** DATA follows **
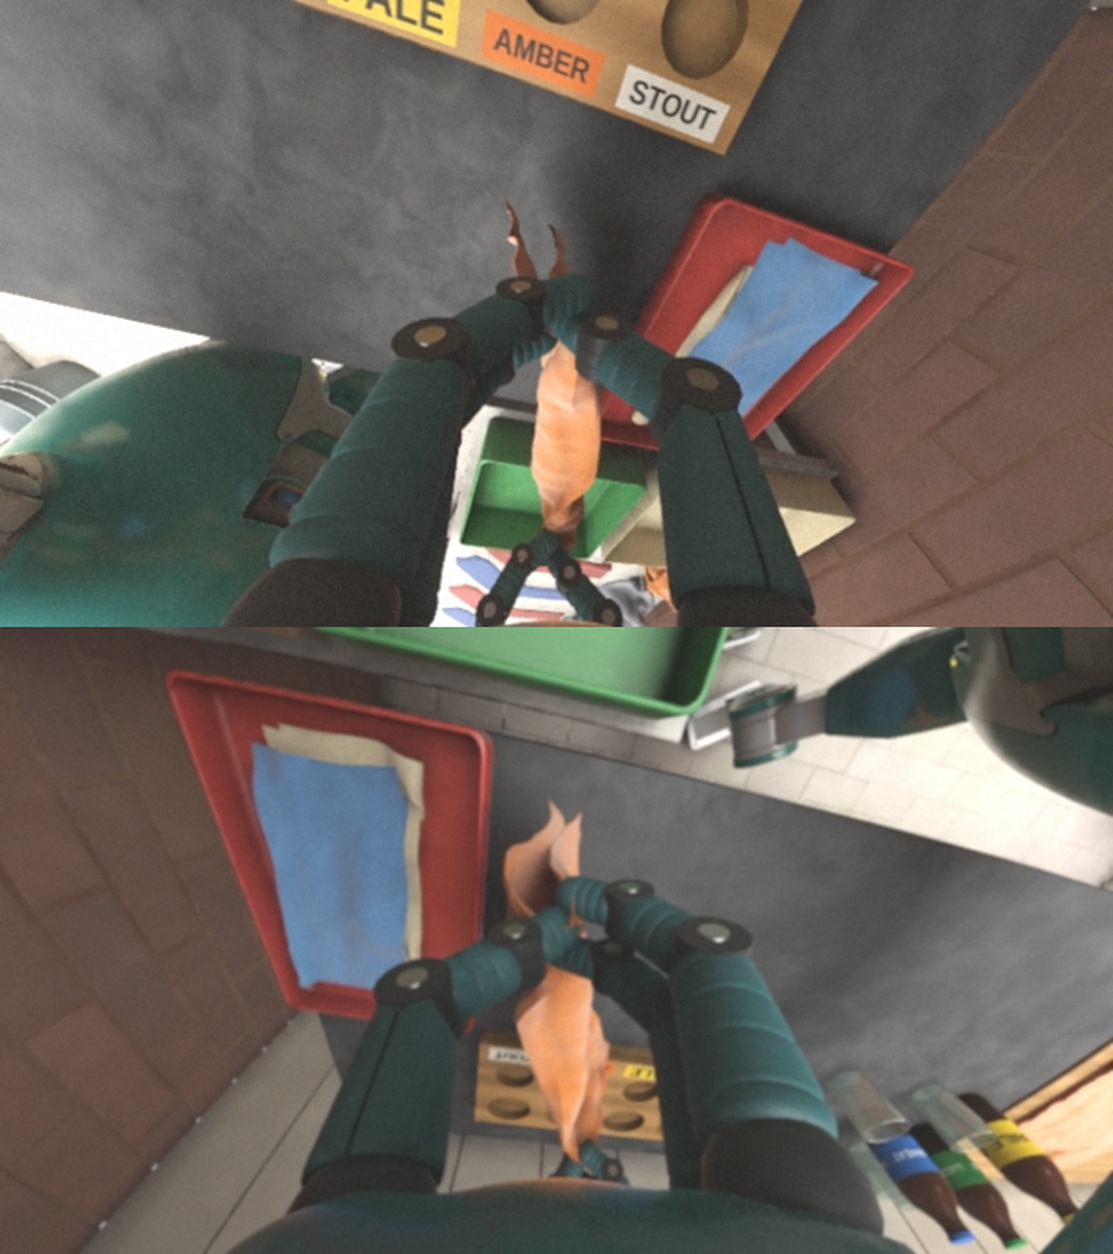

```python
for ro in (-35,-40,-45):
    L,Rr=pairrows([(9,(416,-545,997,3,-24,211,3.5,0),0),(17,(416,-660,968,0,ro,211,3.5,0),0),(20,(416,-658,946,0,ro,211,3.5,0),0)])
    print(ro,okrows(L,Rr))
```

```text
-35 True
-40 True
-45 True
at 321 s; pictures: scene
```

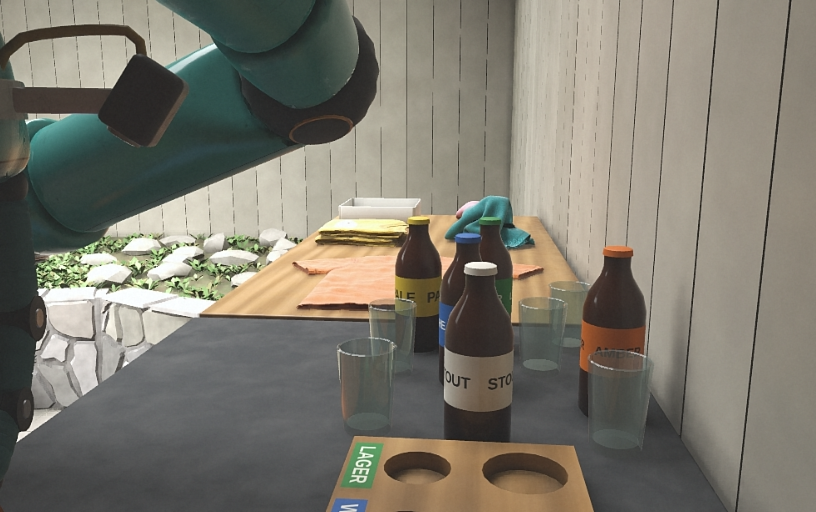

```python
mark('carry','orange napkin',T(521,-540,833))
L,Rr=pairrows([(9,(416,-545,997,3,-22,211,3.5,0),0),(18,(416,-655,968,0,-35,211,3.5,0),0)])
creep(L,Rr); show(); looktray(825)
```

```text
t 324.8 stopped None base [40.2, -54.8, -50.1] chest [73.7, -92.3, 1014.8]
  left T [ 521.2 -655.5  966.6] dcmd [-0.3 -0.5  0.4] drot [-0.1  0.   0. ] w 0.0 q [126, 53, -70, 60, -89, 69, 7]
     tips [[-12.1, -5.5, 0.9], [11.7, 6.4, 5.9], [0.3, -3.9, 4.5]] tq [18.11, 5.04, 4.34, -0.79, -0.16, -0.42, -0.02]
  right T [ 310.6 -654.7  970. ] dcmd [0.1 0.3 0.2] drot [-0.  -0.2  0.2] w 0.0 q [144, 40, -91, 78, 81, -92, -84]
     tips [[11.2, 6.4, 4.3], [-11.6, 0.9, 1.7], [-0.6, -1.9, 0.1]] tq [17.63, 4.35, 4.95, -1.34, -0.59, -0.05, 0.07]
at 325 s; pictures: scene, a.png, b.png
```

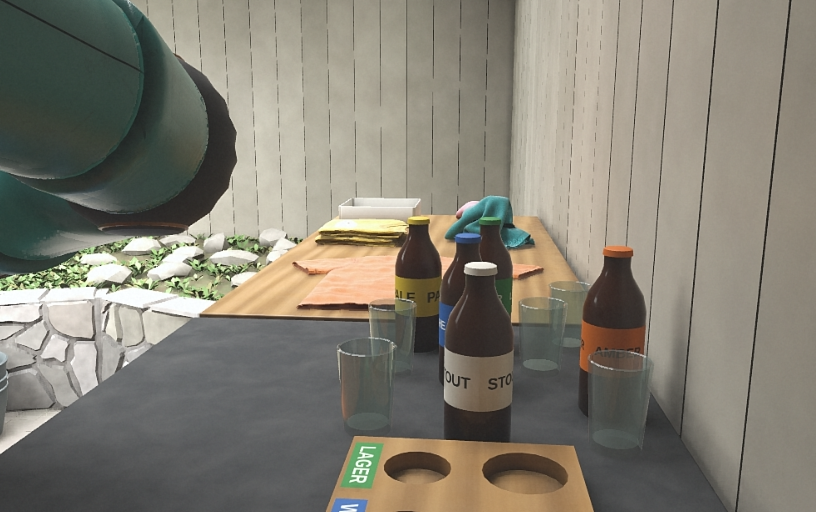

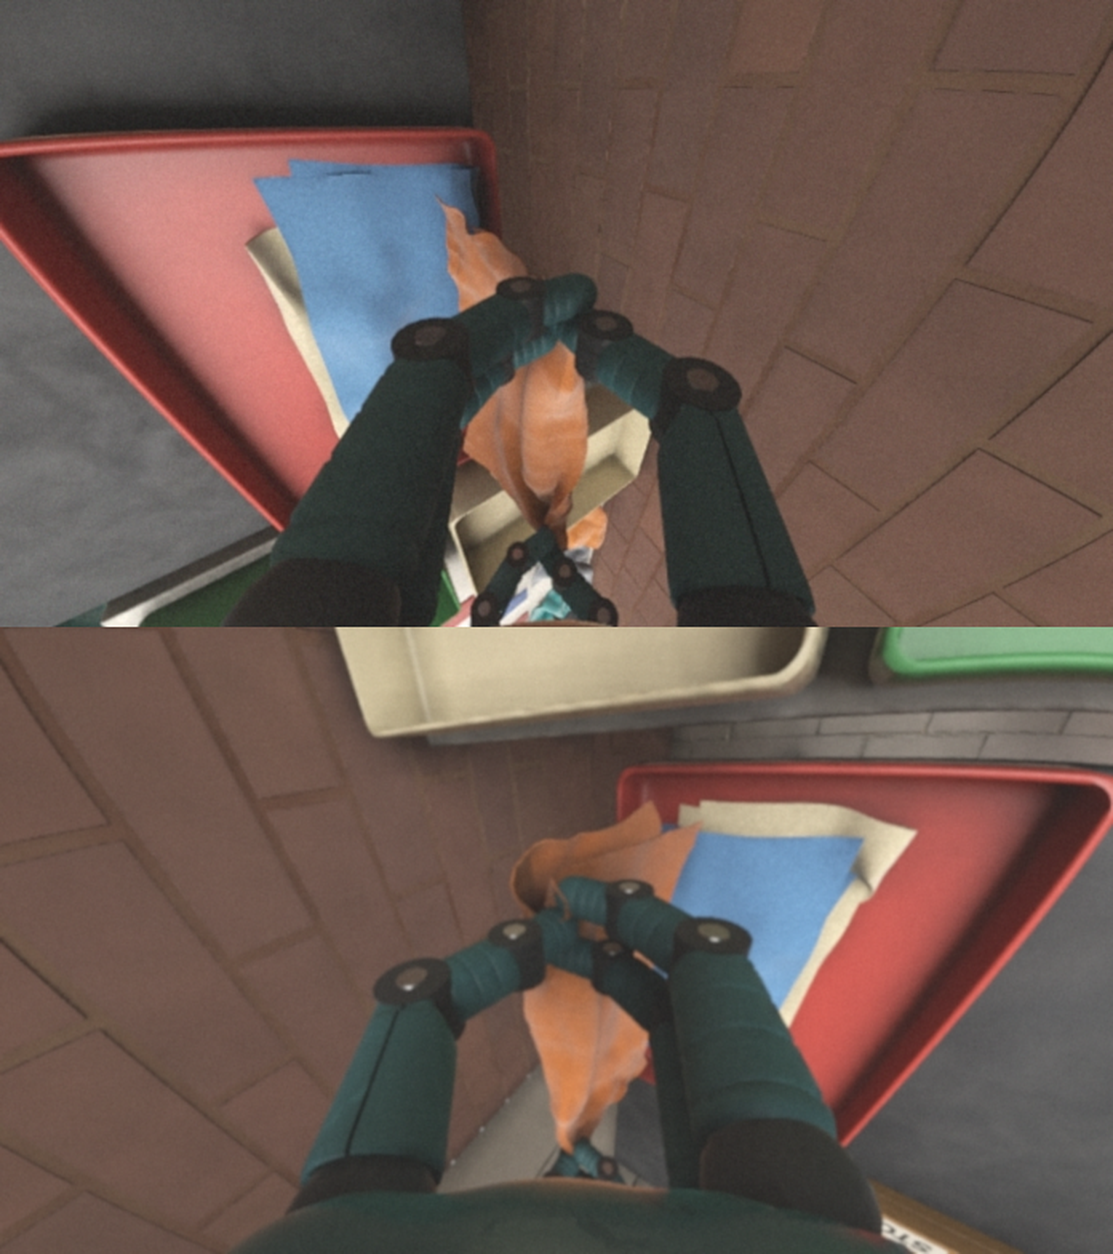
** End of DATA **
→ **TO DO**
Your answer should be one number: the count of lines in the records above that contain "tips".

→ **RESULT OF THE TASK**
2